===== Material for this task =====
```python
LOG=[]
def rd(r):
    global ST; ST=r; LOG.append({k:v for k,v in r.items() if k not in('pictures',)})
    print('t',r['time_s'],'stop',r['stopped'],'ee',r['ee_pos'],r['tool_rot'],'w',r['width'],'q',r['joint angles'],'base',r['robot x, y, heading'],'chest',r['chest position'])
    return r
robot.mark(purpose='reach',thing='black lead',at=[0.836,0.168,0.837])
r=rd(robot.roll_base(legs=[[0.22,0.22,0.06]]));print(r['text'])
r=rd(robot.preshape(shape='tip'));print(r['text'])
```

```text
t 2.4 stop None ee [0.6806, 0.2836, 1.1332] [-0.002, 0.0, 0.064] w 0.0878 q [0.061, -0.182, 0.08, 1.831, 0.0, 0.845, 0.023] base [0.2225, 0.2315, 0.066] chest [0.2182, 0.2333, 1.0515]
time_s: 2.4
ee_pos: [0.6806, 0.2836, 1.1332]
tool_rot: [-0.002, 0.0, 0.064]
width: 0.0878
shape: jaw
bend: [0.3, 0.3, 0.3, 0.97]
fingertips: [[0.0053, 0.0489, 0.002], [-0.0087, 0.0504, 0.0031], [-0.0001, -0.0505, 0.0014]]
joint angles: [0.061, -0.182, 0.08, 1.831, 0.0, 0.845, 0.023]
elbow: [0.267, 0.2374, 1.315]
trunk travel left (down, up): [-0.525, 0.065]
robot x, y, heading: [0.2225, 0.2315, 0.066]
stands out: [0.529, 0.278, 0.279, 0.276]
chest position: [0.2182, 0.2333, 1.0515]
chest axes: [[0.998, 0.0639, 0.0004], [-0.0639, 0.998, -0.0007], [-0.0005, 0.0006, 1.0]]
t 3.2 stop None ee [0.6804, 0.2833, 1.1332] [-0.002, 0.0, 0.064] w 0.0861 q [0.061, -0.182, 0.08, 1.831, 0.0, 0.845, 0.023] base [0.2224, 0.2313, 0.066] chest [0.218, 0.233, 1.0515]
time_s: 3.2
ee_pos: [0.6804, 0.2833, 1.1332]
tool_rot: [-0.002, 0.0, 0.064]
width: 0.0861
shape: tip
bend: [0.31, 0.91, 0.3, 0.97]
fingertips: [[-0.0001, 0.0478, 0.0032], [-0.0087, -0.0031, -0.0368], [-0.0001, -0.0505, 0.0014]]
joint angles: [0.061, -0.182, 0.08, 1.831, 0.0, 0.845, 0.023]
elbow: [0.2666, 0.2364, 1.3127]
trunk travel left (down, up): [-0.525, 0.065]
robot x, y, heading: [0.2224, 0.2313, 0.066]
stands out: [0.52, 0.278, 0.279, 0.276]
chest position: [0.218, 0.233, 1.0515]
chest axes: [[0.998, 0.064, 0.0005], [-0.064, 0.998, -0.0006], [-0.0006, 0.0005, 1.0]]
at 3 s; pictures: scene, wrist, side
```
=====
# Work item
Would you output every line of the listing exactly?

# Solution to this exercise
```python
LOG=[]
def rd(r):
    global ST; ST=r; LOG.append({k:v for k,v in r.items() if k not in('pictures',)})
    print('t',r['time_s'],'stop',r['stopped'],'ee',r['ee_pos'],r['tool_rot'],'w',r['width'],'q',r['joint angles'],'base',r['robot x, y, heading'],'chest',r['chest position'])
    return r
robot.mark(purpose='reach',thing='black lead',at=[0.836,0.168,0.837])
r=rd(robot.roll_base(legs=[[0.22,0.22,0.06]]));print(r['text'])
r=rd(robot.preshape(shape='tip'));print(r['text'])
```

```text
t 2.4 stop None ee [0.6806, 0.2836, 1.1332] [-0.002, 0.0, 0.064] w 0.0878 q [0.061, -0.182, 0.08, 1.831, 0.0, 0.845, 0.023] base [0.2225, 0.2315, 0.066] chest [0.2182, 0.2333, 1.0515]
time_s: 2.4
ee_pos: [0.6806, 0.2836, 1.1332]
tool_rot: [-0.002, 0.0, 0.064]
width: 0.0878
shape: jaw
bend: [0.3, 0.3, 0.3, 0.97]
fingertips: [[0.0053, 0.0489, 0.002], [-0.0087, 0.0504, 0.0031], [-0.0001, -0.0505, 0.0014]]
joint angles: [0.061, -0.182, 0.08, 1.831, 0.0, 0.845, 0.023]
elbow: [0.267, 0.2374, 1.315]
trunk travel left (down, up): [-0.525, 0.065]
robot x, y, heading: [0.2225, 0.2315, 0.066]
stands out: [0.529, 0.278, 0.279, 0.276]
chest position: [0.2182, 0.2333, 1.0515]
chest axes: [[0.998, 0.0639, 0.0004], [-0.0639, 0.998, -0.0007], [-0.0005, 0.0006, 1.0]]
t 3.2 stop None ee [0.6804, 0.2833, 1.1332] [-0.002, 0.0, 0.064] w 0.0861 q [0.061, -0.182, 0.08, 1.831, 0.0, 0.845, 0.023] base [0.2224, 0.2313, 0.066] chest [0.218, 0.233, 1.0515]
time_s: 3.2
ee_pos: [0.6804, 0.2833, 1.1332]
tool_rot: [-0.002, 0.0, 0.064]
width: 0.0861
shape: tip
bend: [0.31, 0.91, 0.3, 0.97]
fingertips: [[-0.0001, 0.0478, 0.0032], [-0.0087, -0.0031, -0.0368], [-0.0001, -0.0505, 0.0014]]
joint angles: [0.061, -0.182, 0.08, 1.831, 0.0, 0.845, 0.023]
elbow: [0.2666, 0.2364, 1.3127]
trunk travel left (down, up): [-0.525, 0.065]
robot x, y, heading: [0.2224, 0.2313, 0.066]
stands out: [0.52, 0.278, 0.279, 0.276]
chest position: [0.218, 0.233, 1.0515]
chest axes: [[0.998, 0.064, 0.0005], [-0.064, 0.998, -0.0006], [-0.0006, 0.0005, 1.0]]
at 3 s; pictures: scene, wrist, side
```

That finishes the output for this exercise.